What is BFS?
Breadth-First Search (BFS) is a graph traversal algorithm used to explore nodes and edges of a graph. It starts at a given source node and explores all its neighbors before moving on to the neighbors of those neighbors. BFS guarantees finding the shortest path in an unweighted graph, making it a powerful tool in graph theory.
Key Characteristics of BFS:
Level-Order Traversal: Nodes are visited level by level.
Queue-Based: BFS uses a queue to manage nodes to be visited.
Shortest Path: BFS finds the shortest path in terms of edges in an unweighted graph.
Breadth First: All neighbors are visited before moving deeper.
How Does BFS Work?
Start from the source node and mark it as visited.
Add the source node to a queue.
While the queue is not empty:
Remove the front node from the queue.
Visit all its unvisited neighbors, mark them as visited, and add them to the queue.
Applications of BFS
Finding Shortest Paths: In unweighted graphs (e.g., road networks).
Web Crawling: Exploring hyperlinks level by level.
Social Networks: Finding friends of friends (degrees of separation).
Connected Components: Detecting connected parts in a graph.
Maze Solving: Exploring paths in a grid or matrix.
BFS Visualization
Imagine a graph as a series of connected nodes. BFS explores all nodes at the current "depth" before moving to the next depth level. Think of ripples spreading from a pebble dropped into water.
C Program for BFS
Here’s a simple implementation of BFS in C:
#include <stdio.h>
#include <stdlib.h>
#define MAX 100
// Queue implementation
int queue[MAX], front = -1, rear = -1;
void enqueue(int node) {
if (rear == MAX - 1) {
printf("Queue Overflow\n");
return;
}
if (front == -1) front = 0;
queue[++rear] = node;
}
int dequeue() {
if (front == -1 || front > rear) {
printf("Queue Underflow\n");
return -1;
}
return queue[front++];
}
int isEmpty() {
return front == -1 || front > rear;
}
// BFS Function
void bfs(int graph[MAX][MAX], int start, int n) {
int visited[MAX] = {0};
enqueue(start);
visited[start] = 1;
printf("BFS Traversal: ");
while (!isEmpty()) {
int current = dequeue();
printf("%d ", current);
// Visit all adjacent nodes
for (int i = 0; i < n; i++) {
if (graph[current][i] == 1 && !visited[i]) {
enqueue(i);
visited[i] = 1;
}
}
}
printf("\n");
}
int main() {
int n, start;
int graph[MAX][MAX];
printf("Enter the number of nodes: ");
scanf("%d", &n);
printf("Enter the adjacency matrix:\n");
for (int i = 0; i < n; i++) {
for (int j = 0; j < n; j++) {
scanf("%d", &graph[i][j]);
}
}
printf("Enter the starting node: ");
scanf("%d", &start);
bfs(graph, start, n);
return 0;
}
How It Works:
Adjacency Matrix: The graph is represented as an adjacency matrix.
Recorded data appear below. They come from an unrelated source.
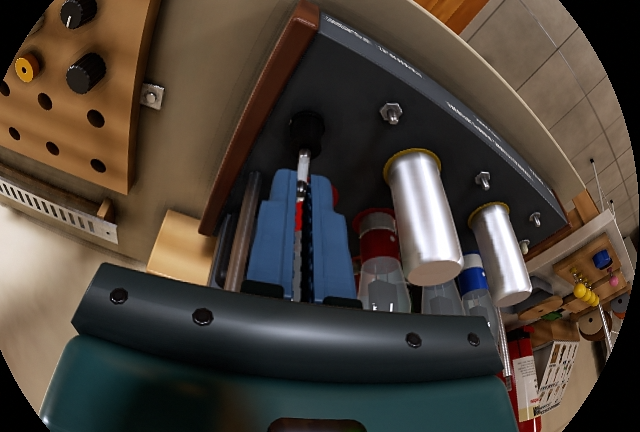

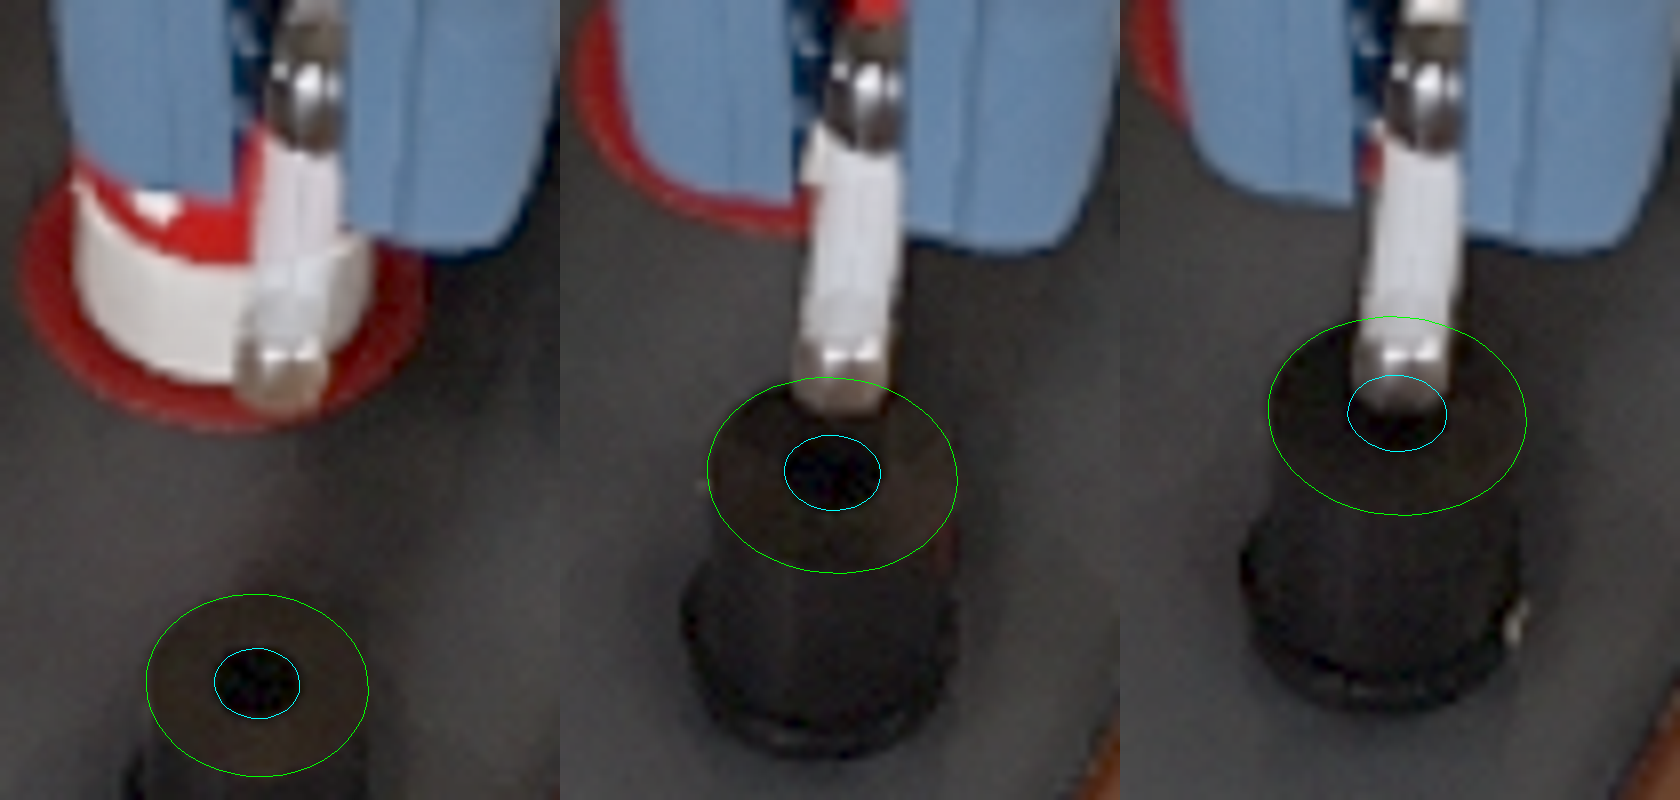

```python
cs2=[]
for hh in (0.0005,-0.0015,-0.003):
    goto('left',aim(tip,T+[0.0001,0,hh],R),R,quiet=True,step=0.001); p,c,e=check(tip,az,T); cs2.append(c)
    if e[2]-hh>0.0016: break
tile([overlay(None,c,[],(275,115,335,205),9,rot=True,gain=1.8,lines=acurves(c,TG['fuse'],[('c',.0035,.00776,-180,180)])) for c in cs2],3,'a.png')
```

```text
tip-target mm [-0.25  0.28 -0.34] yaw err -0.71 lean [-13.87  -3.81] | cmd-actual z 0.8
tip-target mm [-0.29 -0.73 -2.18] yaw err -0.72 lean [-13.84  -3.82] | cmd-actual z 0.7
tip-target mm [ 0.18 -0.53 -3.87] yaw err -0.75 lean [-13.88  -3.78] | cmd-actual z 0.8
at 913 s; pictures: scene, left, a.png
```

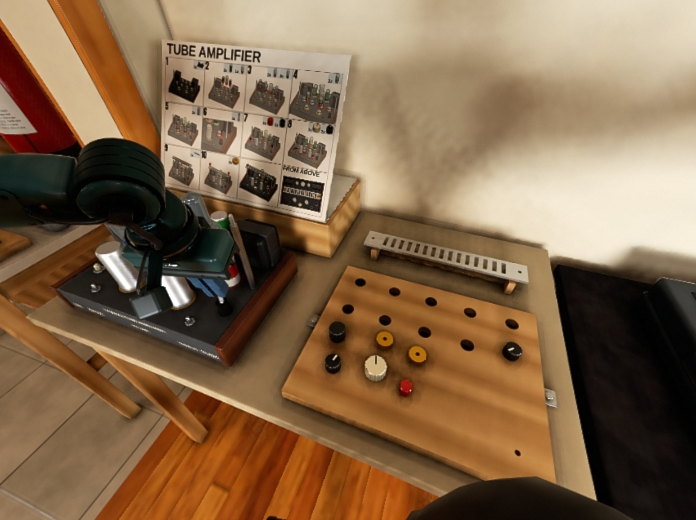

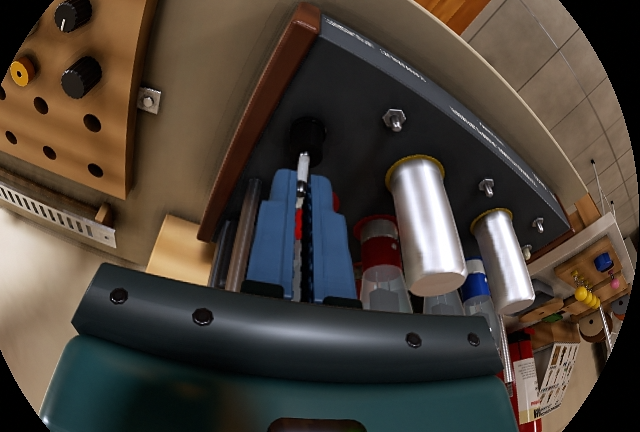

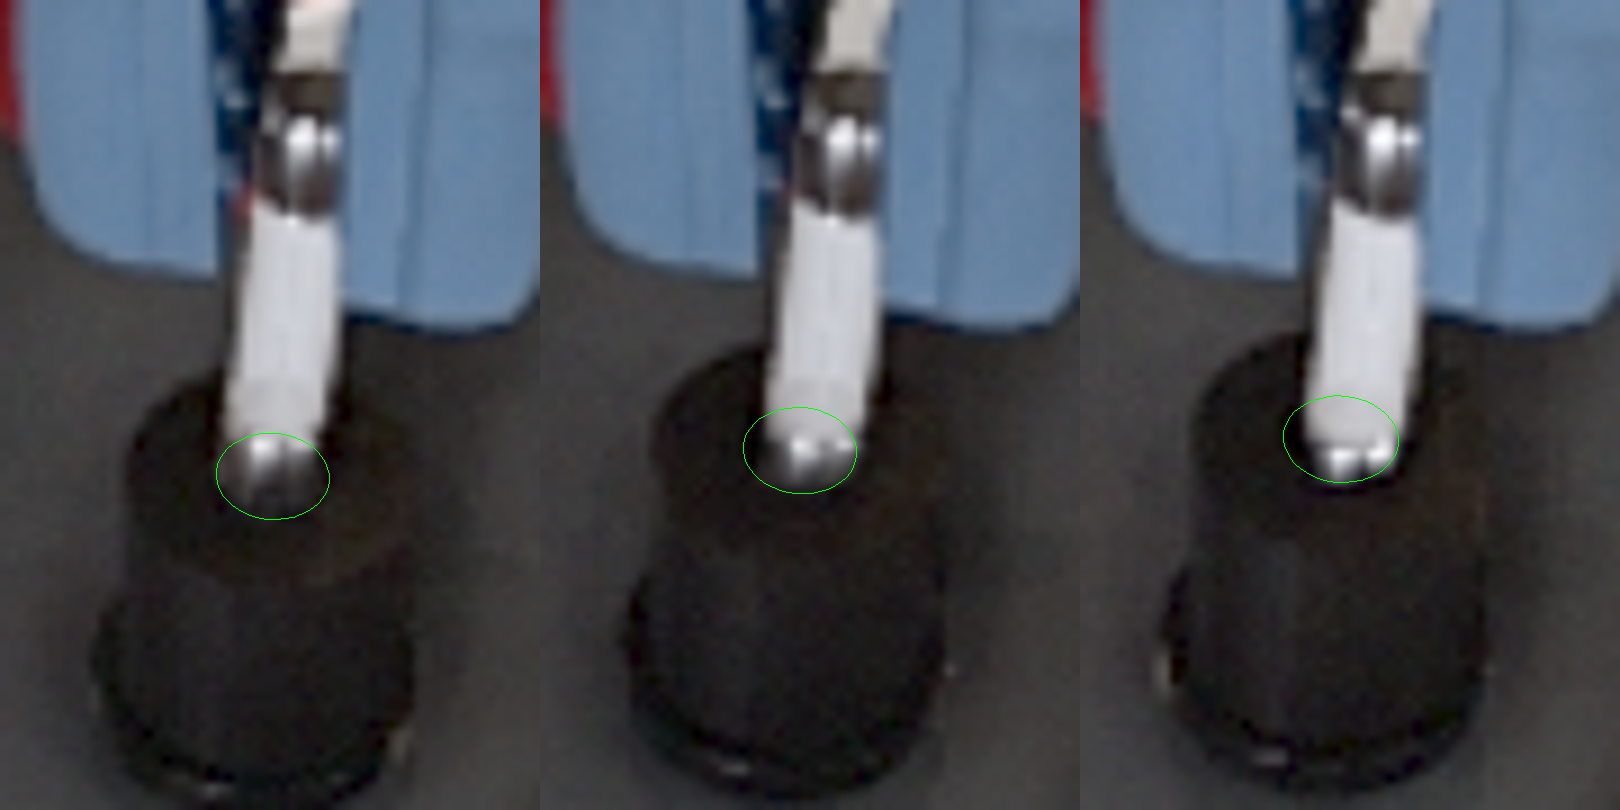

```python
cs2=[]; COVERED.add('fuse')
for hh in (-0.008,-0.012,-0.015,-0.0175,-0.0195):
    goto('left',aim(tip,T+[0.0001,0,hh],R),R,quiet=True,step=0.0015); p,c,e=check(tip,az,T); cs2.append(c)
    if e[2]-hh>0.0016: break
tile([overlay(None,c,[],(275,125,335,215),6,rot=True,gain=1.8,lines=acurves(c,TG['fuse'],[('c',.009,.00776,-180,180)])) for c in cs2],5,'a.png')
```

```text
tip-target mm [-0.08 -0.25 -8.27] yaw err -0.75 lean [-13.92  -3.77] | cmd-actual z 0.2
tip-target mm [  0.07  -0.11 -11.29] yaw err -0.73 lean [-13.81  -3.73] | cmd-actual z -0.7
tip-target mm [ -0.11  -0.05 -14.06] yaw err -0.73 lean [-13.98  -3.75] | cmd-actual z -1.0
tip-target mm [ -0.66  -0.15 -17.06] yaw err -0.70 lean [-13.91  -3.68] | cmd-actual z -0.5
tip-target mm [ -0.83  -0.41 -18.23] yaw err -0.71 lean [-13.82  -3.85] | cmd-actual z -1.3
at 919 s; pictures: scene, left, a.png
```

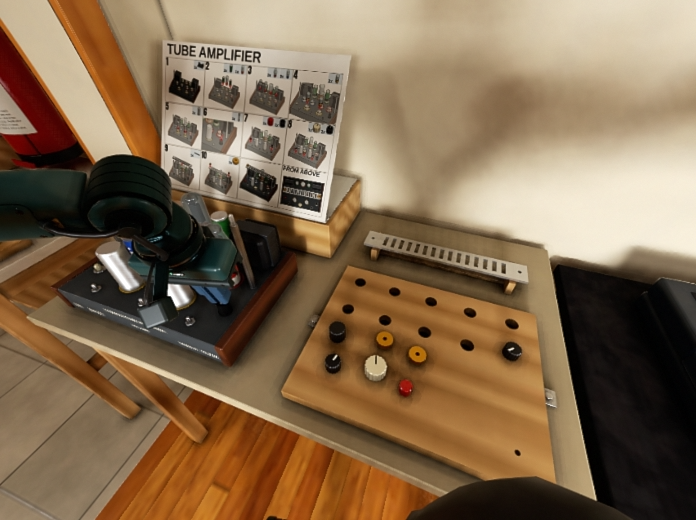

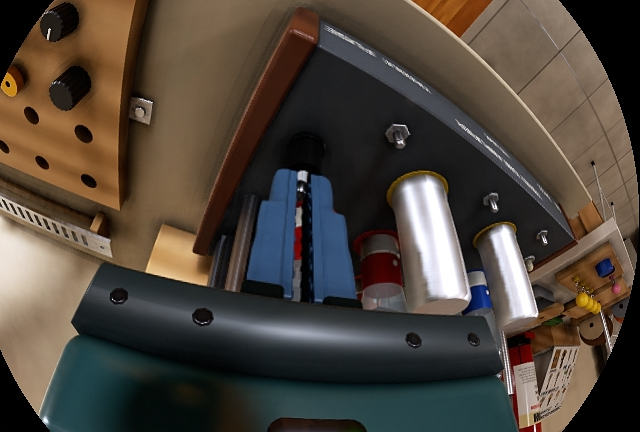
Queue: A queue is used to track nodes to be visited.
Visited Array: Keeps track of visited nodes to avoid reprocessing.
Input: Users input the adjacency matrix and the starting node.
Why BFS is Important?
BFS is a cornerstone of graph algorithms due to its simplicity and versatility. Whether you're exploring social networks, solving puzzles, or analyzing connectivity, BFS is a go-to tool.